Kay Huebner, PhD, professor in the Department of Molecular Virology, Immunology and Medical Genetics, is redefining how we look at breast cancer. Her team is utilizing the tissue bank to further break down triple-negative breast cancer into subtypes.

“Breast cancers are divided into distinct subtypes based on genes and proteins they express; each cancer type has a different prognosis, outcome and targeted treatment,” says Dr. Huebner, whose lab is identifying these subtypes based on their expression of hundreds of small genes called microRNAs.

“We already have evidence, through work supported by the Spielman Fund, that this method will identify at least five subgroups of triple negative breast cancer,” shares Dr. Huebner.

“If we can divide those breast cancers into specific subtypes and figure out exactly what signal pathways have gone wrong in those subtypes, then we have a chance to find targeted proteins that will help us to at least suggest potential markers that could be targets for treatment.”

The hope for Dr. Huebner’s research is that it will allow the OSUCCC – James to develop personalized treatment plans for patients with cancer.

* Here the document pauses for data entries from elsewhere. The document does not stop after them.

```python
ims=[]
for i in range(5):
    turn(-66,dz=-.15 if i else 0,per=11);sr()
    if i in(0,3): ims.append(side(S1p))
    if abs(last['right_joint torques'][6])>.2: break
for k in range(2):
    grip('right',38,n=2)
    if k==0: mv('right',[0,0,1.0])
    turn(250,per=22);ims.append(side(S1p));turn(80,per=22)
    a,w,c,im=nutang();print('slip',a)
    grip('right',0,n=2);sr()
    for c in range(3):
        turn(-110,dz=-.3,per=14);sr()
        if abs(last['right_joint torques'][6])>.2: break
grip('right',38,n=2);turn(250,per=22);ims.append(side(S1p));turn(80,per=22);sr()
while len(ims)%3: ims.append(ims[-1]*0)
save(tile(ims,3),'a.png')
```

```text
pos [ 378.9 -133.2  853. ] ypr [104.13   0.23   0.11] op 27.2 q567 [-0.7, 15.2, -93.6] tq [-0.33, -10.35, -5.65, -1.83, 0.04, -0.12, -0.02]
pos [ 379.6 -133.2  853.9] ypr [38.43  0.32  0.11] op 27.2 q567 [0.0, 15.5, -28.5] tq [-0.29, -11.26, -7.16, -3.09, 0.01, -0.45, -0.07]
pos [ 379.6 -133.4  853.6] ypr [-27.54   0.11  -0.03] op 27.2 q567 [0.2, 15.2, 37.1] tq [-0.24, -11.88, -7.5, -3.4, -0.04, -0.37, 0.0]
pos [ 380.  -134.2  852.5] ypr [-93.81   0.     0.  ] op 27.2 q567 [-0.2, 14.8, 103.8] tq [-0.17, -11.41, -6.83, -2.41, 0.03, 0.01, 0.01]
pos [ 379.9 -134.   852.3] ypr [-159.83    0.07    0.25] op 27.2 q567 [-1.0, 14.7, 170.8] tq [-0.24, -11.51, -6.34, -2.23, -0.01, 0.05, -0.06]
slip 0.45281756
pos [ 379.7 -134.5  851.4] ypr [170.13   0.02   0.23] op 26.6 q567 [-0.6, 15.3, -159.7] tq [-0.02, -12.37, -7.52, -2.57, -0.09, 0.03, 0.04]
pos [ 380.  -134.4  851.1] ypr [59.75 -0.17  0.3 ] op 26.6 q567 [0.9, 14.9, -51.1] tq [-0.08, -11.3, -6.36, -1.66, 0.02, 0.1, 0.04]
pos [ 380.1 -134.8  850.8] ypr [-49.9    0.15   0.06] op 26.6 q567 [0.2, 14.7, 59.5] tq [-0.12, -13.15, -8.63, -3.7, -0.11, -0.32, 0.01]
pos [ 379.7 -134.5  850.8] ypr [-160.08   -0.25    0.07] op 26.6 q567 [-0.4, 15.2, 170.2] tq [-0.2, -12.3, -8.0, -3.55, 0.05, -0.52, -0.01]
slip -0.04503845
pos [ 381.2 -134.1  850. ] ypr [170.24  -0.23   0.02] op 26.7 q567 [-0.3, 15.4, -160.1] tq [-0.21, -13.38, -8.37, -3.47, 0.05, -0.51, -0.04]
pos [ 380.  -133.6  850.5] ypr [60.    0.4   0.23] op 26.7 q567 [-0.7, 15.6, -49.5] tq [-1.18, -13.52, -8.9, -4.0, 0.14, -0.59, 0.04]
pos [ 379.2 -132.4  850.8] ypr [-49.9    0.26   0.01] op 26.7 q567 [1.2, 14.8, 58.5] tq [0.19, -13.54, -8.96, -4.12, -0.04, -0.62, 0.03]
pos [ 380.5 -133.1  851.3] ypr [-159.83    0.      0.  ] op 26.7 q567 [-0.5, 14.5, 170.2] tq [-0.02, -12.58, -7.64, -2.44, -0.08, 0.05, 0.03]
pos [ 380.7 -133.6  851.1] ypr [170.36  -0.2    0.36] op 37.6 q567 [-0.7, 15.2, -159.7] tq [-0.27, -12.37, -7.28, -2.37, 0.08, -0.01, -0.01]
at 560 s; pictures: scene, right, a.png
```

Building on the research done by other members of the breast cancer research team, Nancy Lill, PhD, and her team are taking what we know about cancer to a new level. Her research involves a protein known as the epidermal growth factor receptor and how it can signal a variety of tumor types.

“Triple-negative breast cancer presents a particular clinical challenge. Because they lack estrogen and progesterone proteins, they are resistant to many successful breast cancer treatments,” says Dr. Lill.

Dr. Lill’s team is looking for ways they can manipulate the triple-negative breast cancer cells to attack their own defenses, by fooling them into taking up poisons or chemotherapeutic agents more thoroughly. By doing so, Dr. Lill will be able to selectively destroy a specific population of cancer cells while leaving the rest of the cells in the patient unaffected.

This will reduce the adverse effects in patients but with greater clinical efficacy of the drugs that we are using. This research is expanding our immense knowledge of breast cancer in a way no other lab in the world is.

Innovation is a consistent and continuing standard at the OSUCCC – James. Ching-Shih Chen, PhD, and his team are developing several new drugs that target triple negative breast cancer. It is hoped that they will stop the disease from spreading, inhibit cancer growth and enhance the effectiveness of current therapies.

“In collaboration with Dr. Shapiro, our research focuses on developing new therapeutic strategies to enhance the outcomes in triple negative breast cancer patients,” says Dr. Chen.

The goal of Dr. Chen’s lab is to not only find therapeutic agents that kill the triple negative breast cancer cells, but also to reduce the aggressiveness of these cells, which are highly metastatic. Dr. Chen and his team are trying different agents that can slow that aggressiveness and prevent them from moving to other parts of the body organ.

“With the support from the Spielman Fund, we have developed drugs that target different molecular defects in cancer, which enhances current treatment, stops the spread of triple negative cancer cells and kills existing cells,” says Chen. “Currently, these drugs are undergoing preclinical development.”

And finally, Dr. Chen is organizing and conducting research that will hopefully result in an agent that can kill what are called cancer “stem cells.” This is the Holy Grail of a cancer drug discovery. Through the investigation of these stem cells, we have a good lead in finding such an agent.

Your Support

Our opponent is cancer. Our goal is to eradicate cancer to protect the lives of our families, our loved ones and millions of people who are our past, present and future. The advancements in cancer care that have been outlined here will not only improve care here in central Ohio, but will also save lives around the world. And improvements in breast cancer treatments will be translated to the care of other patients with other forms of this devastating disease.

We haven’t reached our goal yet, but we are making progress. Thanks to your support, our goal is in sight and we are offering new hope to millions of breast cancer patients.